Мой разум отказывается понимать, какой был смысл в том, чтобы это ясное, легкое создание уничтожить таким чудовищным способом. Какой смысл был в том, чтобы именно так лишать жизни бесхитростное существо, которое все годы свои, несмотря на их грубую, тупую, жестокую безрадостность, умело радоваться столь малому, что, наверное, не ценилось бы ни цветком, ни зверем и ни птицей? Я должна понять, иначе я сойду с ума, для какой такой высочайшей цели ее затопило таким запредельным, нечеловеческим страданием, — ее, только и просившую у Бога что легкой смерти? Может быть, это было сделано для того, чтобы навсегда, насмерть отбить желание жить у ясноглазого существа и чтобы любой конец был для него воистину счастливым избавлением от мук?
Ну, а для нас? Какой урок преподносится нам? Мы видим, как, истекая зловонной жидкостью, разлагается фиолетовая распухшая плоть. По сути, она уже совершенно приготовлена для окончательного догнивания в земле. Она нынче словно заранее помогает земле, начиная ту работу, которую земля лишь довершит — быстро и окончательно.
Но самое-то смешное… Нет, это просто до коликов смешно… Это невыносимо до слез, господи! — а чего еще хочет там эта оставшаяся часть плоти? Она ведь там чего-то еще хочет, она ест, пьет (горло смертника: дали рту напоследок выпить и закусить, а пища-то — ха-ха! — так и не успела дойти до желудка), она еще теряет там какие-то эпителиальные клетки, а, главное, — рождает им на смену новые! Ведь это унизительно! Зачем?! Диалектика?
Сколь малое утешение принесло мне мое естественно-научное образование!
И все же я знаю, какой урок преподносят нам подобные зрелища.
«Я прожила не свою жизнь», — сказала бабушка перед смертью. Она, всю жизнь созывающая детенышей к столу, никогда не говорила ничего подобного.
Теперь я раскрою: моя бабушка была очень красива.
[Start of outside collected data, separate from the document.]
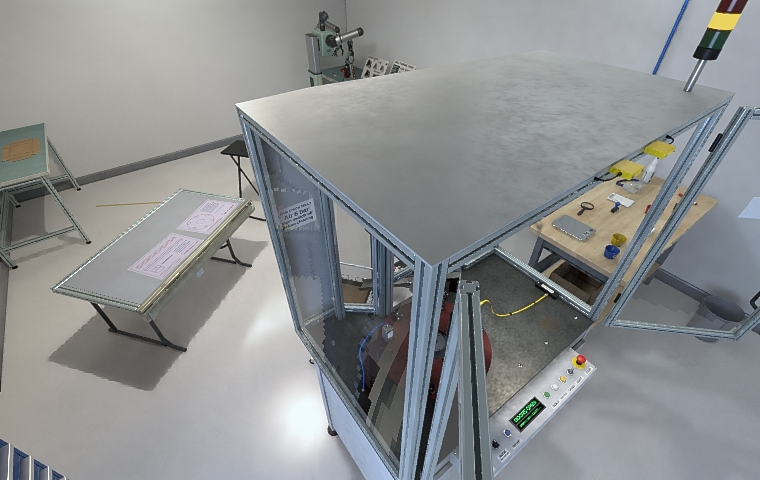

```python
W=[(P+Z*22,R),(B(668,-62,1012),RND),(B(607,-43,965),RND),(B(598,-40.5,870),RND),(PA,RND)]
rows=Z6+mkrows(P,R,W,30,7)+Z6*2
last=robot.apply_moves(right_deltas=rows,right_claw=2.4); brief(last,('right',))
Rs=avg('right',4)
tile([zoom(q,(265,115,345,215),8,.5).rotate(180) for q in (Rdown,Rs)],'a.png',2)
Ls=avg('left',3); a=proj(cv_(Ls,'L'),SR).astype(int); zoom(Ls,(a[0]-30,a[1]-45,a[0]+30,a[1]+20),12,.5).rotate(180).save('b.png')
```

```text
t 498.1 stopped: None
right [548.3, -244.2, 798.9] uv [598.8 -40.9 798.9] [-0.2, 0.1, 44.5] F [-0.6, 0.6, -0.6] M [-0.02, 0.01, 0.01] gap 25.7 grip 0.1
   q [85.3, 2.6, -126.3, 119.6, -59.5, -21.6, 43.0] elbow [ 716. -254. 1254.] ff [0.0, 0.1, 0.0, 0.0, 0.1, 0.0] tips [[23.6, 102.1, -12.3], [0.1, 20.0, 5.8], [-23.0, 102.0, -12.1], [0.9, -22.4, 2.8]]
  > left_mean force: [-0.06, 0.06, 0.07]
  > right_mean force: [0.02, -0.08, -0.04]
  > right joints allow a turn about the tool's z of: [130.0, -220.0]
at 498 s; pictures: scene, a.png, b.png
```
Так что подружка моя еще и потому принимала ее за актрису. Она была так красива, что на нее оборачивались на улице, а когда оборачиваться уже не могли, потому что она догорала на своем последнем ложе, и ей оставалось совсем мало жить, то даже врач, видевший ее за день до смерти, был поражен благородной красотой ее ясного лица. Он тоже, точно ребенок, подумал, что бабушка была актриса. От природы у нее были две волны каштановых волос над открытым лбом. Потом они сделались серебряными. Они стали похожими на корону.
Бабушка была дочерью извозчика, а мать ее пекла булки и продавала их. Бабушка в детстве (странное словосочетание! как представить?) помогала ей. Тогда она, наверное, и привыкла стоять, обдаваемая жаром печи, словно металлург.
В той семье кроме бабушки было множество детей. Когда бабушку выдавали замуж, ее мать сказала грустно: «Вот и забрали из моего сада — розу». Этот рассказ у бабушки шел в подбор с рассказом о красавце красном комиссаре. При этом она с коротким вздохом замолкала и кивала головою своим мыслям: вот, дескать, такие дела… а что, дескать, поделаешь?..
Красота моей бабушки умерла даром в стенах Дома. Могла ли я любить эти стены? Они медленно высосали красоту, и она куда-то исчезла вместе с бабушкой, а Дом остался, и мне казалось, что и я, и каждый человек, попавший сюда, подвергаются этой замедленной казни.